His name is Ben. He apparently started out as a music major but realized (like most people) how extremely difficult and useless it is to be a music major unless you want to teach and switched out. He's planning on being a middle school social studies teacher now. Anyway. When he was in the music major his main instrument was guitar so when I heard that I was like "I play guitar too!!!" and of course that led to lots to talk about...
I'm really excited to see him again, he seems interesting.
After I scarfed that delicious hamburger I hit the gym. Today was a good workout, nothing out of the ordinary.
Coming home I noticed Marshall didn't run out like always. He usually meets me at the door. I had noticed that today was especially beautiful and that it was likely he was still playing with Monkey. No problem. I went inside and started doing the dishes and whatever other little things I had to do around the house. After a couple hours of being home I started to feel concerned. It wasn't like Marshall to at least check in. I started pacing around the neighborhood calling his name.
Of course the neighbor kids were following me wanting to know what's up. My neighbor's sort of... erm... slow.... son Kamau kept saying "Emily...! Emily...! Did you lose him?...Did he run away? Is he lost? Did you lose him?"Making me even more nervous. At about 6' (5 hours since the last time I'd seen him) I decided to go make signs. I spent half my printing money in the library today printing "Missing!" signs and spent my evening posting them all over Brooklane.
A few strangers spotted me doing this and asked what was going on and each time I broke into tears. To me it felt like I'd lost a child. Living alone I feel like Marshall provides a lot of comfort for me and the thought of losing that scared the hell out of me. And the fact that I hadn't gotten him a collar and a tag to identify who he belongs to made me extremely angry and guilty.
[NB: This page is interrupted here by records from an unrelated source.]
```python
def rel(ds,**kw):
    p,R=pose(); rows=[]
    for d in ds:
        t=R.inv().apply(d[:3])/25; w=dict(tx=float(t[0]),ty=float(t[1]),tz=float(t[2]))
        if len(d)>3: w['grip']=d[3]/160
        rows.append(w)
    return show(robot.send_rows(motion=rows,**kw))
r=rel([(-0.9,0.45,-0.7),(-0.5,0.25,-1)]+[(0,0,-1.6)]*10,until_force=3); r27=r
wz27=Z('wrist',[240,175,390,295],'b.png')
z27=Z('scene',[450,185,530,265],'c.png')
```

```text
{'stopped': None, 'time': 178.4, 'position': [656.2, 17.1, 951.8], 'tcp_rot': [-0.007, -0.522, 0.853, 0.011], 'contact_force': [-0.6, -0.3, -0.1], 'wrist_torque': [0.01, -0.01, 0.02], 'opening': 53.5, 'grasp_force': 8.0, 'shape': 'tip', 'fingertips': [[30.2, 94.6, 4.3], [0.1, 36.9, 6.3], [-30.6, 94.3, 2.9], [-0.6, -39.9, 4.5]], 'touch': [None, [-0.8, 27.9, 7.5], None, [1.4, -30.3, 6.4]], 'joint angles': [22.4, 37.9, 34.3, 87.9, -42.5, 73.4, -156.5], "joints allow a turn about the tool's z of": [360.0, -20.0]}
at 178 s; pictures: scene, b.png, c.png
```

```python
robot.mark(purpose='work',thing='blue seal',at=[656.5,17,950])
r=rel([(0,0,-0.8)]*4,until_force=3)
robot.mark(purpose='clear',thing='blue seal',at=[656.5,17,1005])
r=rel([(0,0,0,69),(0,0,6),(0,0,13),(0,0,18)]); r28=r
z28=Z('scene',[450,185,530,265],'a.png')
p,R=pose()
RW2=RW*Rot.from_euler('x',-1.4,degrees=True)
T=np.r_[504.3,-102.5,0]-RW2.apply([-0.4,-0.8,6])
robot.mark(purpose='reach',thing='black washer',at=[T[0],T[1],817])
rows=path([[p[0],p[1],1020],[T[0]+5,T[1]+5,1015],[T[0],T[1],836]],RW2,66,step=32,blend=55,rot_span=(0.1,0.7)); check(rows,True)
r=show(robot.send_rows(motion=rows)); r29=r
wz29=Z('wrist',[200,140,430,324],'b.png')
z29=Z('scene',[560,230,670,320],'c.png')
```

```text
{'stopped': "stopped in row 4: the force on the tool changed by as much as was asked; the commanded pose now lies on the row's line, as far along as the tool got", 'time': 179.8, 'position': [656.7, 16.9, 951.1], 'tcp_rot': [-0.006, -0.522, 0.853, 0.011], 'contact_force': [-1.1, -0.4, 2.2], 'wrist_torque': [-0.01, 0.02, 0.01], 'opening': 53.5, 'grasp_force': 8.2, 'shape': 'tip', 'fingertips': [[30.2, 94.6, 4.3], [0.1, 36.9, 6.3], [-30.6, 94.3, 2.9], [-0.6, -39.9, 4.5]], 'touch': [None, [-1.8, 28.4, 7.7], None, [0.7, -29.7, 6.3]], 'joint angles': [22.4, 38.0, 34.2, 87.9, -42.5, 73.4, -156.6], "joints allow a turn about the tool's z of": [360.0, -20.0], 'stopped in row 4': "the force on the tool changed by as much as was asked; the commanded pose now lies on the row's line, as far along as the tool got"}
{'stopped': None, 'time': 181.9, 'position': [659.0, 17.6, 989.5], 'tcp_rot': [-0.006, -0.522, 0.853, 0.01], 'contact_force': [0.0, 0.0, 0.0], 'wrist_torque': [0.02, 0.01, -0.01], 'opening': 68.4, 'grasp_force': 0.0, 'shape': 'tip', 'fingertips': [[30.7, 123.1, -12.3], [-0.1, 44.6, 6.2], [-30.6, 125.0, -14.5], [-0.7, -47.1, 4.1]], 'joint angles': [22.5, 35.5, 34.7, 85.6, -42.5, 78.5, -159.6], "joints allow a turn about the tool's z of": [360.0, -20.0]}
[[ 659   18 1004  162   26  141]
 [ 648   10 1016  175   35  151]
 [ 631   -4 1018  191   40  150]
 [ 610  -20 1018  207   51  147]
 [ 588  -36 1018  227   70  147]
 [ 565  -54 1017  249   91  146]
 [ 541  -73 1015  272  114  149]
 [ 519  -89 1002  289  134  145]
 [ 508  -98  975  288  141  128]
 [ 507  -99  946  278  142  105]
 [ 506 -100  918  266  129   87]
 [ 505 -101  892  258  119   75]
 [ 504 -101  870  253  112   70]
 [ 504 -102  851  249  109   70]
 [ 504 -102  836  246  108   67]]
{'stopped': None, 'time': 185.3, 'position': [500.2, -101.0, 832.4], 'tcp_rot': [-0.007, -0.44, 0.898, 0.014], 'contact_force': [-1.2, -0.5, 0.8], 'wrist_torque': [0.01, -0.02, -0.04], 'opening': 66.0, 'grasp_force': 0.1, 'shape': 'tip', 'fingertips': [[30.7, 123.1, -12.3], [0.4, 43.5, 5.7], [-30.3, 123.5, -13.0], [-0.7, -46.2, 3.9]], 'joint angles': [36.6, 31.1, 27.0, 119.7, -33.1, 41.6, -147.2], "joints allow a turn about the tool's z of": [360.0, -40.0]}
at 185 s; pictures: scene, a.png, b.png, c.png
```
Finally after posting the signs all over the complex and calling his name with no avail I gave up. I went back to my apartment and started practicing guitar to get my mind off it. My friend Jon called at around 10 pm and I started crying my eyes out again, saying it was so unusual for him to disappear like this. He told me everything was going to be okay and as much as I appreciated it I didn't believe it. I was expecting the worst.
Jon G. and my friend Daniel H. from my pre-calc class unexpectedly showed up to make sure I was okay... They actually went looking for him before they came over, too. I was so grateful they did that, I couldn't believe it. We all hung out for about an hour and a half watching family guy before all of a sudden, passed midnight I hear "Mew...! Mew! Mew" at the door and rush to open it without a second thought.
There's Marshall, he ran in around midnight.... I was so incredibly relieved and thankful. I realized how much I truly loved him but how mischievous and unpredictable he can be. First thing tomorrow I'm getting him a tag and a collar. Before he leaves his apartment again, I swear. Then if he runs off again I know I've done everything I can do to ensure his safety.
I'm just so relieved... God I haven't felt that awful in a long time.